In Aotearoa New Zealand Christmas is characterised by lighting up the Barbie (barbecue) cold beer and wine and heading for a holiday, preferably near a beach. We will likely be dreaming of long, warm, lazy, summer days enjoying nature in the outdoors, preferably where there is no mobile coverage. Kiwis (New Zealanders) are basically outdoors people. We enjoy relaxation close to a natural environment.  That does not mean a white Christmas is without appeal.

Life is on a beach

 Snow is also a feature of nature. I did spend a Christmas Season in Japan. Hokkaido was completely snow-bound. Even the locals said it was a particularly cold winter that year. It was minus 22 deg C. at Soya Misaki, Japan’s most northern point.  I enjoyed the extreme nature of the Hokkaido winter. Snow certainly beautifies landscapes but I did think about warmer places at home.

So what do I best associate with 77 Christmas seasons in Aotearoa? First would be the unmistakable perfume of Christmas lilies brought indoors. Without them it is simply not Christmas. The lilies cannot grow in snow.


 A special treat is newly-dug potatoes. Grown especially to be harvested at Christmas, new potatoes are smaller than usual and have a scrumptious taste. Then there are garden peas grown for Christmas feasting. I recall my father picking buckets of them. Then followed the laborious job of shelling them. That’s when we children were called in to lend a hand. It was never a fun job.

 As with northern Christmas festivities, the run-up to Christmas was (and still is) frenetic. In a summer climate preparing produce was in addition to purchasing and wrapping presents ready to be placed under the decorated tree. Before then there was the task of writing a Christmas message and sending Christmas cards to family and friends.

All the while preparations were also being made for the camping holiday escape to the beach or mountains. The journey in an overloaded car frequently followed straight after the busy Christmas Day when families had joined together for celebrating and catching up.

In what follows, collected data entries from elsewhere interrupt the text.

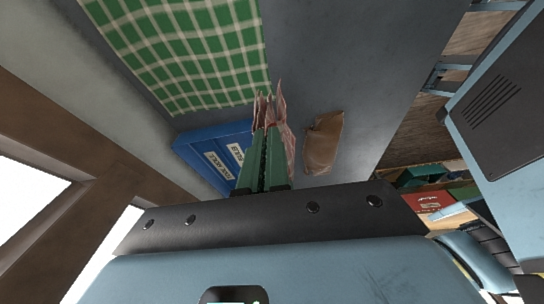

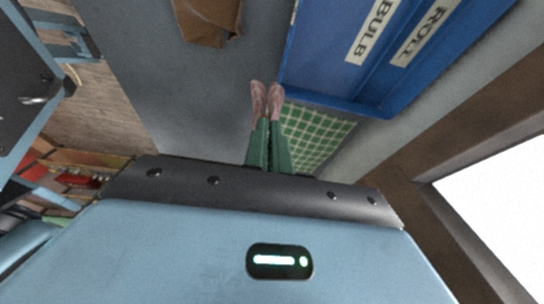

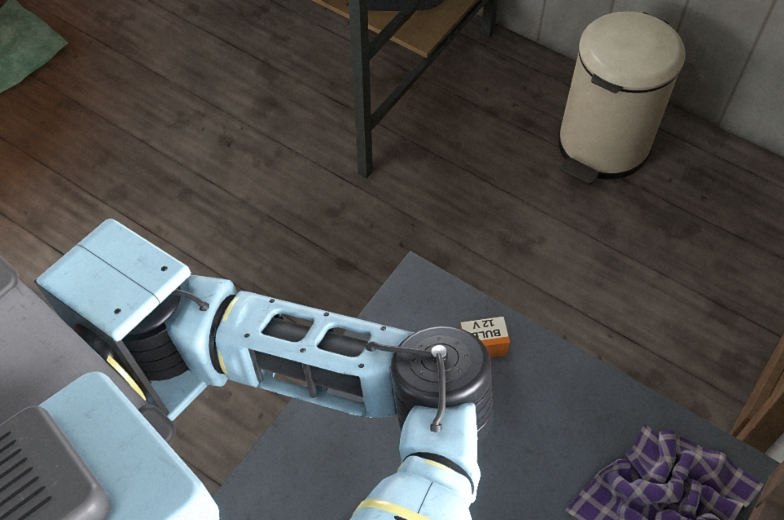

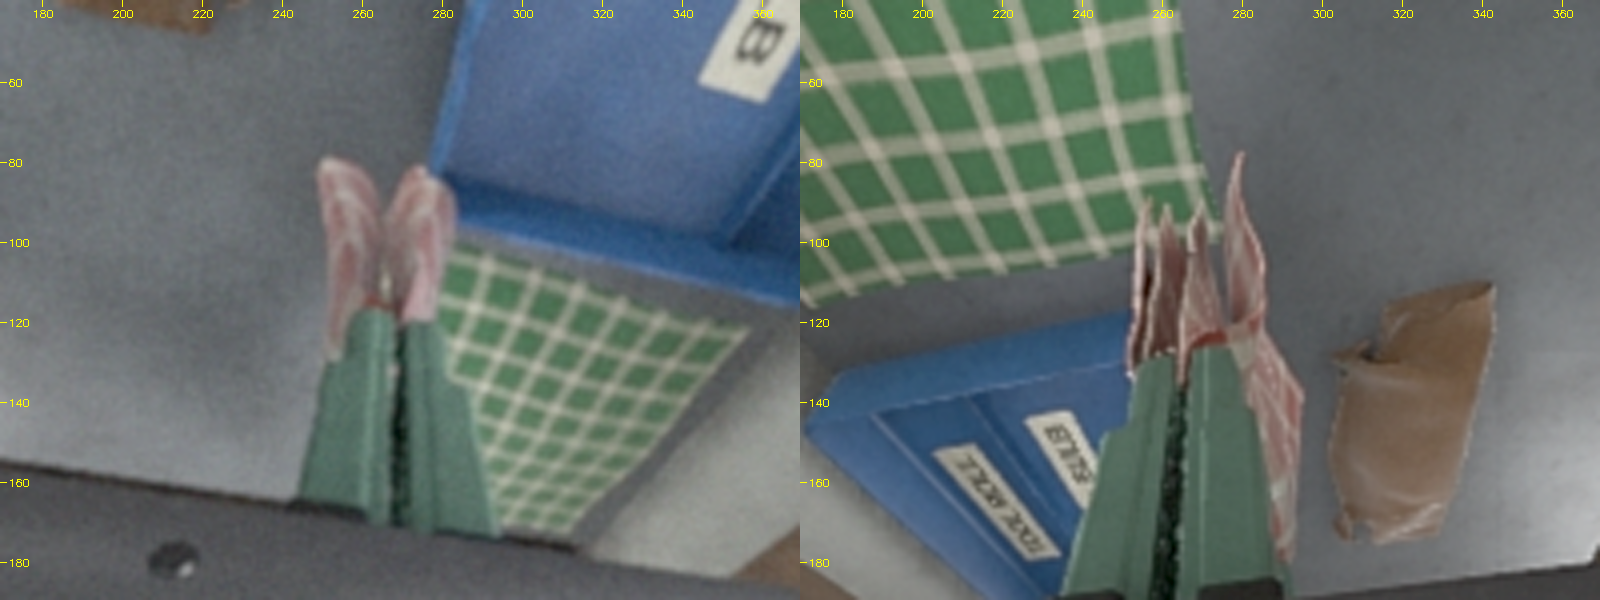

A Japanese friend once told me, in Japan Christmas is not so important. More so is the New Year with its Joya No Kane celebration. A Joya No Kane celebration is commemorated in Christchurch at the New Zealand World Peace Bell in Christchurch Botanic Gardens. (The World Peace Bell is essentially the same as a Japanese Temple Bell.)

The event is organised by the New Zealand World Peace Bell Association and Japanese groups. The bell is spectacularly surrounded by nature typically presented in a Botanic Garden’s environment. We ring the bell 108 times in accordance to Japanese tradition. The 108 represents the number of misdemeanours of Japanese people. They are cast aside at the end of the year to enable a fresh uncluttered beginning for the New Year.



I recall, in Japan one New Year’s eve, telling Japanese, `` Only 108 misdemeanours?